Laplace's Rule of Succession
Earlier this year, the legendary 3b1b posted a video on the binomial distribution. The motivating context for the video is the question:
Suppose an item on Amazon received $k$ good reviews out of a total of $n$ reviews. What is the estimate for its true quality?
The naive answer of $\frac{k}{n}$ lacks nuance (however, it is the maximum likelihood estimate). For instance, even if $k=n$, it feels unlikely that the true quality is 100%, especially if $n$ is small. As 3b1b explains, if we have $n=10$ and a 95% true quality, then $k$ will also be $10$ with ~60% probability.
It turns out that the expected value of the true quality is $\frac{k+1}{n+2}$ (apologies to any frequentists out there; I know that in your view, the true quality is a universal truth and hence can't really have an "expectation"). Or, as 3b1b put it, "imagine there were two extra reviews, one good and one bad". This handy heuristic is called "Laplace's Rule of Succession", which 3b1b did not derive (but probably will in a future video).
I've never seen this before, and so I'm very intrigued why this is the case! It seems arbitrary that we add two extra reviews. Why not one or three, and why is this rule even valid for all $(n,k)$? So, here's a short attempt to derive it.

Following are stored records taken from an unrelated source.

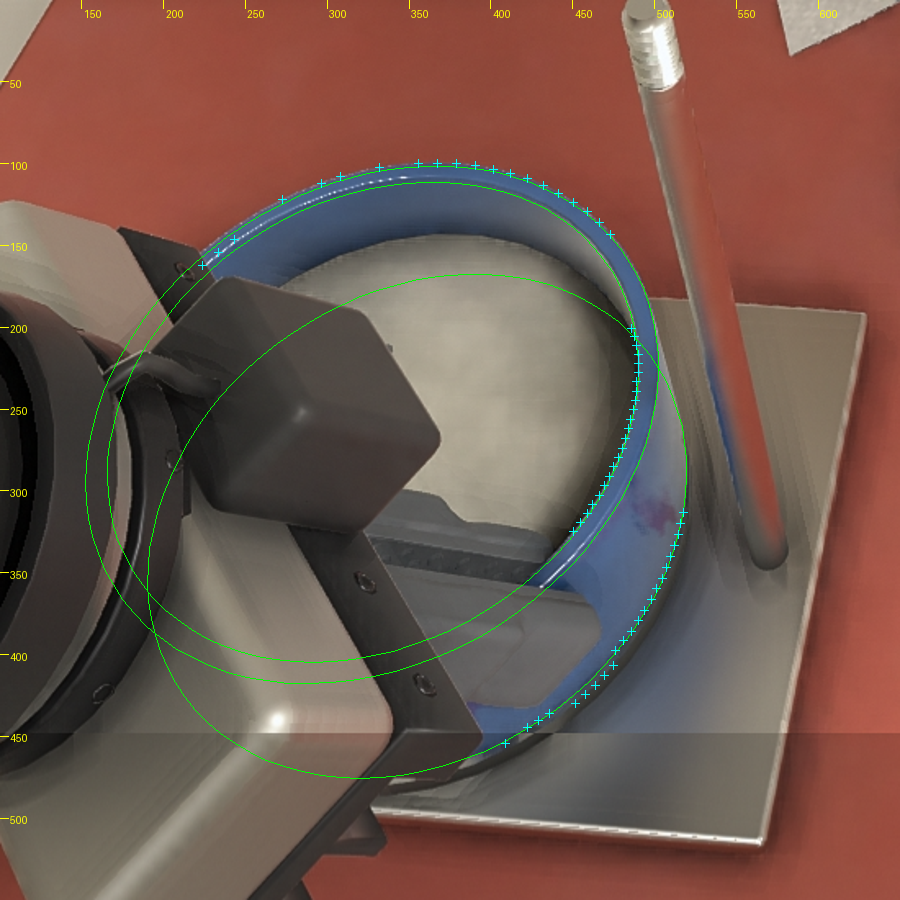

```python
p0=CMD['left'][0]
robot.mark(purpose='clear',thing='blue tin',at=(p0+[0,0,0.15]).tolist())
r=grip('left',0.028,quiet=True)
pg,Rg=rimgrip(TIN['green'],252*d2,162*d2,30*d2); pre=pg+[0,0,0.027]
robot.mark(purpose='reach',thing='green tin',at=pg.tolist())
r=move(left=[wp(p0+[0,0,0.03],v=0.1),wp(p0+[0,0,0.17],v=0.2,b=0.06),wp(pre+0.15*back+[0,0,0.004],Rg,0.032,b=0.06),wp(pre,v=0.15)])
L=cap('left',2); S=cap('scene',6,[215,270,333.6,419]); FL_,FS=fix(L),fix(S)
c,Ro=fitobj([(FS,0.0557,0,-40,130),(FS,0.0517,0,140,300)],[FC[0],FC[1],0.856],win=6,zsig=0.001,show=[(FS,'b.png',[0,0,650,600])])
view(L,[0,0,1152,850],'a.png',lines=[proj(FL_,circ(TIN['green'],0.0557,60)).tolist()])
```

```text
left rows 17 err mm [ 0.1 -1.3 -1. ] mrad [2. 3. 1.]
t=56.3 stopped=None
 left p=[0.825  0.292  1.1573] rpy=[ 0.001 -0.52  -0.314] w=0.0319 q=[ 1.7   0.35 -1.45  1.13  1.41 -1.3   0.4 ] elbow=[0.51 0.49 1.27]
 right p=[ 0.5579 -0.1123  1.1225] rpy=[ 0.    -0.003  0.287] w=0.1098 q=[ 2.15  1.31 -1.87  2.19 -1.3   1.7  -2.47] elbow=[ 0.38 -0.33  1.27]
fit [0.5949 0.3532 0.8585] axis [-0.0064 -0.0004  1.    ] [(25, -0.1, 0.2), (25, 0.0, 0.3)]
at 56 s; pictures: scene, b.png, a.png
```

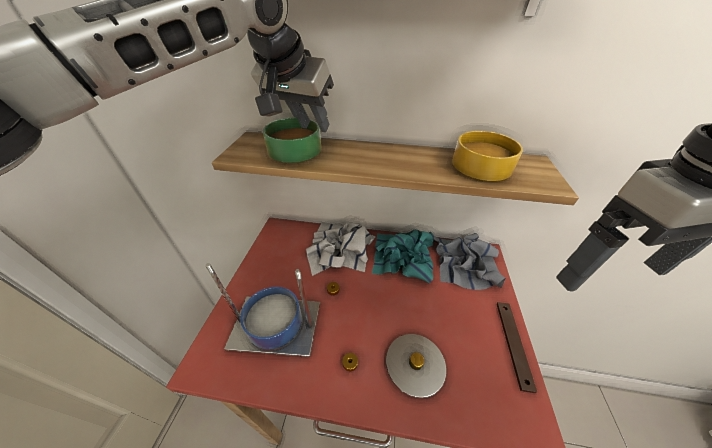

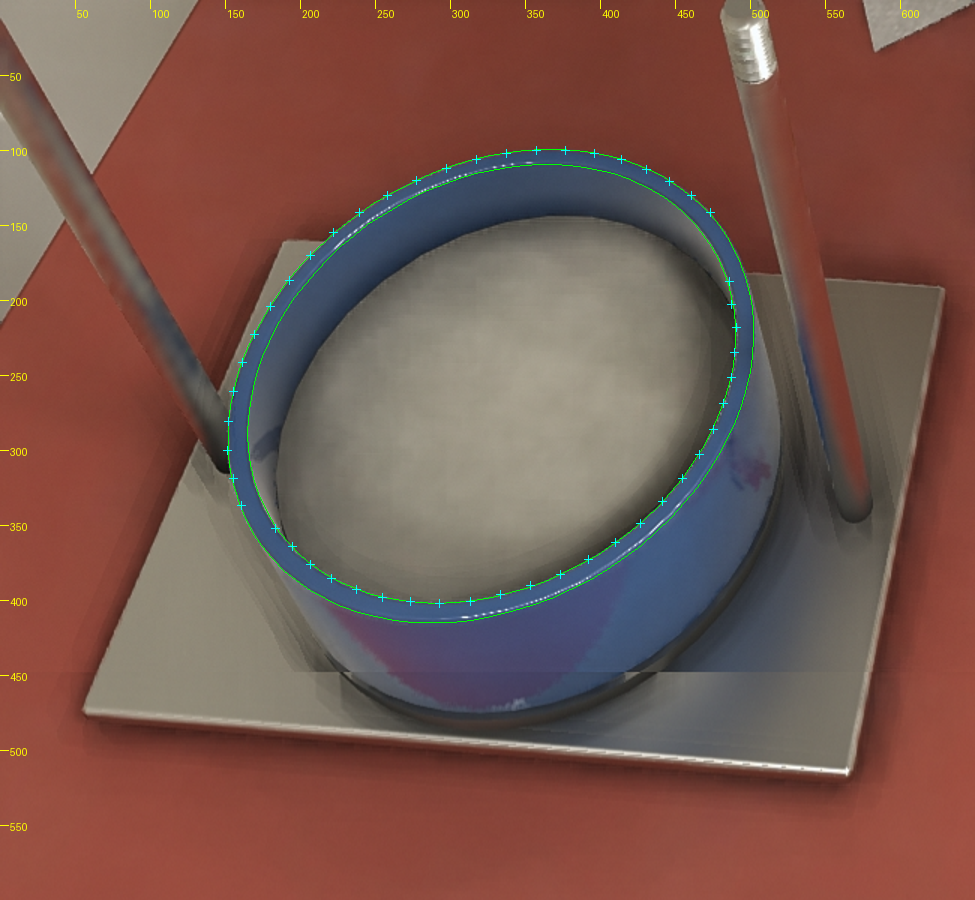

We know the binomial distribution, which, for $n$ trials and some success probability $p$ (what we have referred to as the "true quality"), gives us the probability of $k$ total successes:
$$P(k\;|\;p,n)={n\choose k}p^k (1-p)^{n-k}$$
We now convert this to a likelihood function, which describes the relative likelihood of observing $p$ given some $k$. Note that the likelihood function $L(p\;|\;k,n)$ is a function in $p$, in contrast to $P(k\;|\;p,n)$, a function in $k$.
$$L(p\;|\;k,n)={n\choose k}p^k (1-p)^{n-k}$$
The likelihood is not a probability, as it can only be interpreted in reference to other likelihoods. In fact, because of this relativity, we can drop the constant ${n\choose k}$ factor:
$$L(p\;|\;k,n)=p^k (1-p)^{n-k}$$
Under Bayesian inference, the product of a likelihood function, with the parameter's prior density function, results in the posterior density function (after normalising). This means we can convert the above likelihood function into a probability density function as follows:
$$P_1(p\;|\;k,n)=c\cdot L(p\;|\;k,n)\cdot P_0(p)$$
where $P_1$ and $P_0$ are the posterior and prior densities, and $c$ is a normalising constant.
As with many Bayesian problems, we assume a uniform prior for $p$, which represents our total lack of knowledge about $p$ before we receive any reviews. Hence $P_0(p)=1$ and so we have
$$P_1(p\;|\;k,n)=c\cdot p^k (1-p)^{n-k}$$
implying that $c^{-1}$ is $\int_0^1 p^k (1-p)^{n-k} dp$.
And so, we finally arrive at the original problem. Given $n$ and $k$, what is our best estimate, or expected value, for $p$?
$$\begin{align*}\mathbb{E}(p)&=\int_0^1 p\cdot P_1(p\;|\;k,n)dp\\&=\frac{\int_0^1 p^{k+1} (1-p)^{n-k}dp}{\int_0^1 p^k (1-p)^{n-k}dp}\\&=\frac{B(k+2, \;n-k+1)}{B(k+1, \;n-k+1)}\\&=\frac{\Gamma(k+2)\;\Gamma(n-k+1)}{\Gamma(n+3)}\cdot\frac{\Gamma(n+2)}{\Gamma(k+1)\;\Gamma(n-k+1)}\\&=\frac{(k+1)!\;(n-k)!}{(n+2)!}\cdot\frac{(n+1)!}{k!\;(n-k)!}\\&=\frac{k+1}{n+2}\end{align*}$$
where we've used three identities:
- the beta function $B(x,y)=\int_0^1 t^{x-1}(1-t)^{y-1} dt$
- the beta function's link to the gamma function $B(x,y)=\frac{\Gamma(x)\Gamma(y)}{\Gamma(x+y)}$
- the gamma function itself $\Gamma(x)=(x-1)!$ for $x\in\mathbb{N}$
And so $\mathbb{E}(p)=\frac{k+1}{n+2}$, the result we set out to show.